BANYAK
orang memperhatikan rancangan dalam alam namun demikian tidak percaya adanya
seorang Perancang, seorang Pencipta. Mengapa tidak?
Apakah
ketidakpercayaan ini disebabkan seseorang tidak menyetujui alasan bahwa
rancangan membutuhkan seorang Perancang? Apakah ada bukti-bukti yang begitu
bertentangan dengan hal ini sehingga rancangan dalam alam tidak lagi meyakinkan
akal yang sehat dan cerdas?
Atau
apakah alasan tersebut tetap ada, lebih kuat dari sebelumnya? Sebaliknya,
apakah, seperti dikatakan rasul Paulus, orang-orang yang menolak untuk menerima
apa yang nyata ’tidak dapat dimaafkan’?
Rancangan dalam Sejarah
Suatu
tinjauan singkat ke dalam sejarah tentang hal ini dapat membantu. Pertama-tama,
ada banyak orang ateis (tidak percaya adanya Allah) sepanjang abad. Tetapi
sampai kira-kira satu abad yang lalu mereka tidak dapat mempengaruhi
gagasan-gagasan agama dan ilmiah dengan serius.
sumber
Ilmuwan
besar di masa lampau, seperti Isaac Newton (yang oleh penulis ilmu pengetahuan
Isaac Asimov disebut ”akal ilmiah terbesar yang pernah ada di dunia ini”),
percaya akan Allah. Mereka tidak menganggap ketidakpercayaan sebagai suatu
mandat yang perlu untuk prestasi ilmiah mereka.
Sebaliknya,
Newton dan banyak ilmuwan lain, maupun pemikir-pemikir besar dalam
bidang-bidang lain, menyatakan bahwa rancangan dalam alam adalah bukti adanya
seorang Perancang Agung, yaitu Allah. Itulah gagasan yang umum berlaku selama
berabad-abad.
Kekerasan dalam Alam
Kemudian
terjadilah suatu perubahan dengan gagasan bahwa alam semesta ini adalah hasil
karya seorang Perancang yang pengasih.
Pada
pertengahan abad kesembilan belas, penulis-penulis seperti Darwin, Malthus dan
Spencer menarik perhatian kepada kekerasan dalam alam. Bukankah benar, kata
mereka, bahwa binatang yang besar makan binatang yang kecil? Bukankah benar
bahwa dalam rimba belantara, siang malam terjadi pertarungan untuk hidup atau
mati?
Memang
tak dapat disangkal bahwa binatang-binatang menjadi mangsa satu sama lain.

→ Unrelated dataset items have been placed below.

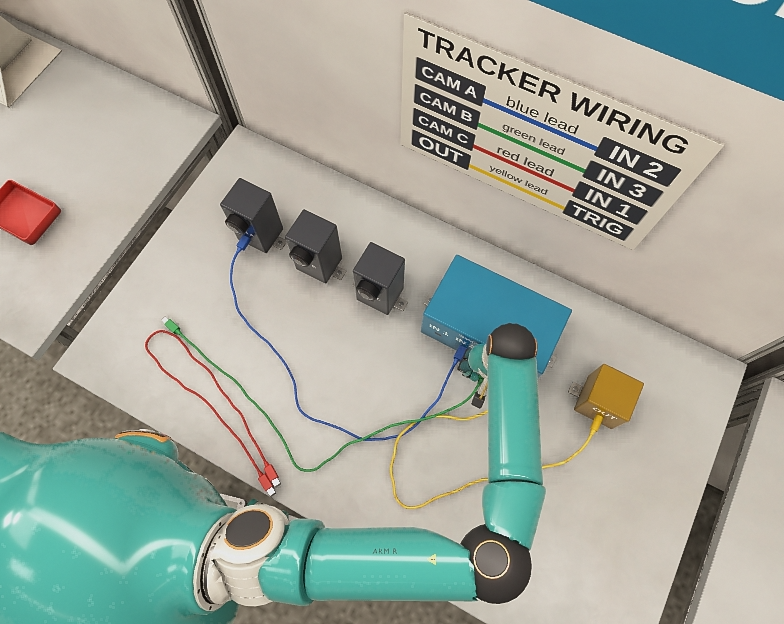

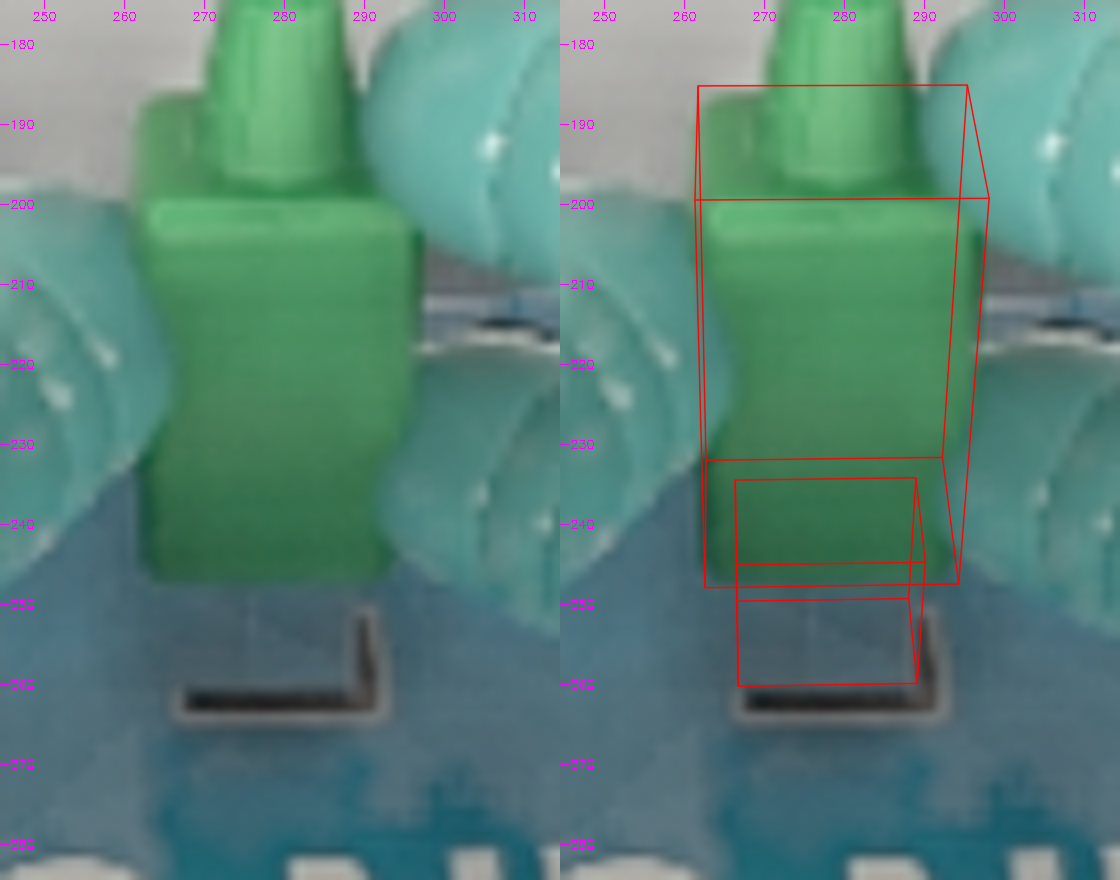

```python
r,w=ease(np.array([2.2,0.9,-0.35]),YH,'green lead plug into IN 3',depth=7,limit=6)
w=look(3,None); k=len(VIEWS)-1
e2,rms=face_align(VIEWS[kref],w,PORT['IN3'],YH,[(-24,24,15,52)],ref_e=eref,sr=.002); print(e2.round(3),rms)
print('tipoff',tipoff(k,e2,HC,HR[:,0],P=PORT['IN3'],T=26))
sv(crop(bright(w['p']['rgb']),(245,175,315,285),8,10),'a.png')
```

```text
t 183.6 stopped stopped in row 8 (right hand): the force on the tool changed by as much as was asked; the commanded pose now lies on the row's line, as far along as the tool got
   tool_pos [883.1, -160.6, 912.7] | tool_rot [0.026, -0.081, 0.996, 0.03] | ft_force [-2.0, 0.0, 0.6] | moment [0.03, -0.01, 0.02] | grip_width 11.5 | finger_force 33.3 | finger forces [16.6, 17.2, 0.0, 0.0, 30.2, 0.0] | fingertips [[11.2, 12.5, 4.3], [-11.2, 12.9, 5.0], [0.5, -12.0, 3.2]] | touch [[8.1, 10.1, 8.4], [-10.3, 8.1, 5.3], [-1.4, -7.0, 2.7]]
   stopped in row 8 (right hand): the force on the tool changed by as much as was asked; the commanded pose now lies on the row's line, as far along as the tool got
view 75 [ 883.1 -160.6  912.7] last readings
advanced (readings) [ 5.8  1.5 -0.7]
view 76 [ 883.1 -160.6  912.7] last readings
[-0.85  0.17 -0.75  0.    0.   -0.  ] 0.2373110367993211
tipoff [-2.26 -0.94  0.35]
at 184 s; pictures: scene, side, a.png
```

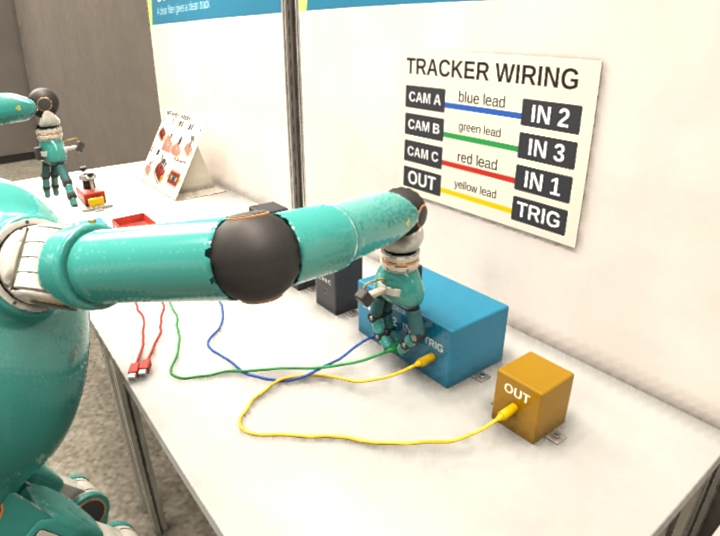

Maka, jalan pikiran selanjutnya adalah: Bukankah pertarungan yang sengit untuk
hidup atau mati merupakan kebenaran yang sesungguhnya tentang kehidupan di atas
bumi? Ya, bahkan dalam dunia umat manusia, bukankah peperangan-peperangan yang
bersifat binatang, perjuangan yang mementingkan diri dan ’hukum rimba’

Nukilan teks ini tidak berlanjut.